Layar OLED fleksibel terbuat dari bahan-organik yang dapat memancarkan cahaya saat diberi daya, sehingga tidak memerlukan lapisan cahaya latar atau filter warna tambahan. Dibandingkan dengan layar LCD, layar ini menawarkan keunggulan yang signifikan seperti ukurannya yang besar,-sangat tipis, fleksibilitas, transparansi, konsumsi daya yang rendah, dan respons yang cepat, menjadikannya banyak digunakan di ponsel cerdas, tablet, dan layar televisi.

Namun, layar OLED yang fleksibel memiliki umur yang pendek. Hal ini terutama disebabkan oleh dua faktor: pertama, lapisan tipis organik sensitif terhadap kelembapan dan oksigen, mudah menua dan rusak, menyebabkan penurunan kecerahan dan masa pakai; kedua, katoda menggunakan logam dengan fungsi kerja rendah, yang rentan terhadap oksidasi, sehingga mengurangi masa pakai perangkat. Oleh karena itu, penting untuk mengemas bahan sensitif dengan presisi tertinggi untuk mengisolasinya dari oksigen dan kelembapan, terutama mengingat meningkatnya permintaan akan ponsel lipat dan tampilan layar-penuh, yang menjadikan tuntutan lebih tinggi pada teknologi pengemasan.
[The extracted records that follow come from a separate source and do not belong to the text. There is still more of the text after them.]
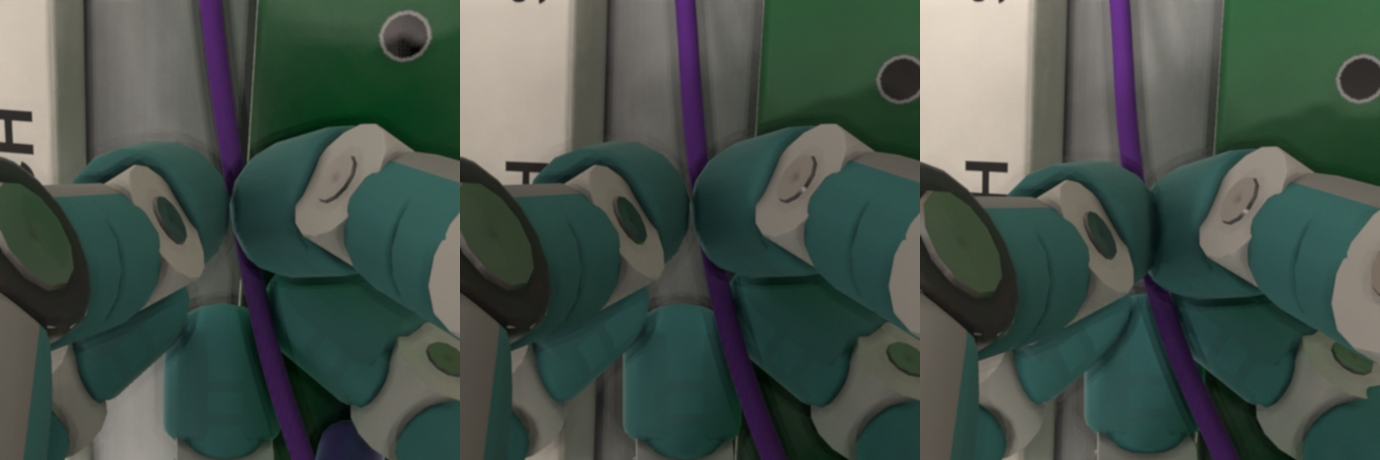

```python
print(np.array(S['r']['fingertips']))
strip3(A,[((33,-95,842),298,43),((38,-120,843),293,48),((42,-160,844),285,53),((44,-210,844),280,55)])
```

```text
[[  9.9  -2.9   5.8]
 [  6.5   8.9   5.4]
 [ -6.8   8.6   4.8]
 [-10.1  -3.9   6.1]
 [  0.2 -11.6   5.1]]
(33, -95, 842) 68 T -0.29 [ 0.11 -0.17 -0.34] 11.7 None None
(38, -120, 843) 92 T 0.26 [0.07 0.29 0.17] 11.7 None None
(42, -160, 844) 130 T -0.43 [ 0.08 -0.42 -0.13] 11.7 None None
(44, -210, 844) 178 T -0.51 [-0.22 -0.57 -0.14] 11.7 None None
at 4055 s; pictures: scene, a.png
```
Layar OLED fleksibel dan bahan kabelnya fleksibel dan dapat ditekuk. Untuk mencapai efek-layar penuh, COF atau proses COP yang lebih canggih diperlukan untuk melipat kabel dan chip IC di bawah layar, sehingga mengurangi bezel dan menghasilkan efek-layar penuh.
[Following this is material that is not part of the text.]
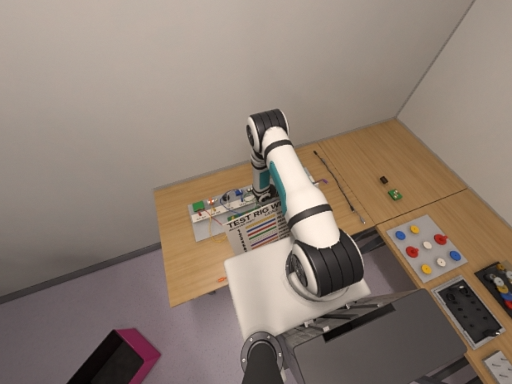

Proses pengemasannya bisa berupa COF atau COP. Teknologi pengemasan COF (Chip On Film) mengintegrasikan chip IC ke papan PCB fleksibel, membengkokkannya di bawah layar untuk mengurangi bezel dan meningkatkan rasio-ke-tubuh. Kebanyakan ponsel layar-hingga-kelas atas-layar penuh-dan takik-menggunakan kemasan COF, seperti ponsel konsep layar penuh-OPPO R15, vivo X21, dan APEX.

Teknologi pengemasan COP (Chip On Pi) dirancang khusus untuk layar OLED fleksibel. Teknologi ini membengkokkan dan mengemas sebagian layar, mengintegrasikan kabel pita dan chip IC di bawah layar untuk menghasilkan efek yang hampir-bezel-kurang. Namun ponsel yang menggunakan teknologi ini umumnya berharga mahal, seperti iPhone X, iPhone XS, iPhone XS Max, OPPO Find X, dan ponsel andalan Samsung dua tahun terakhir.

Singkatnya, teknologi pengemasan COF dan COP dapat diterapkan pada layar OLED fleksibel. Kemasan COP dapat meminimalkan jejak modul layar pada "dagu" (bezel bawah), namun dari sudut pandang ekonomi, teknologi kemasan COP banyak digunakan di-smartphone kelas atas.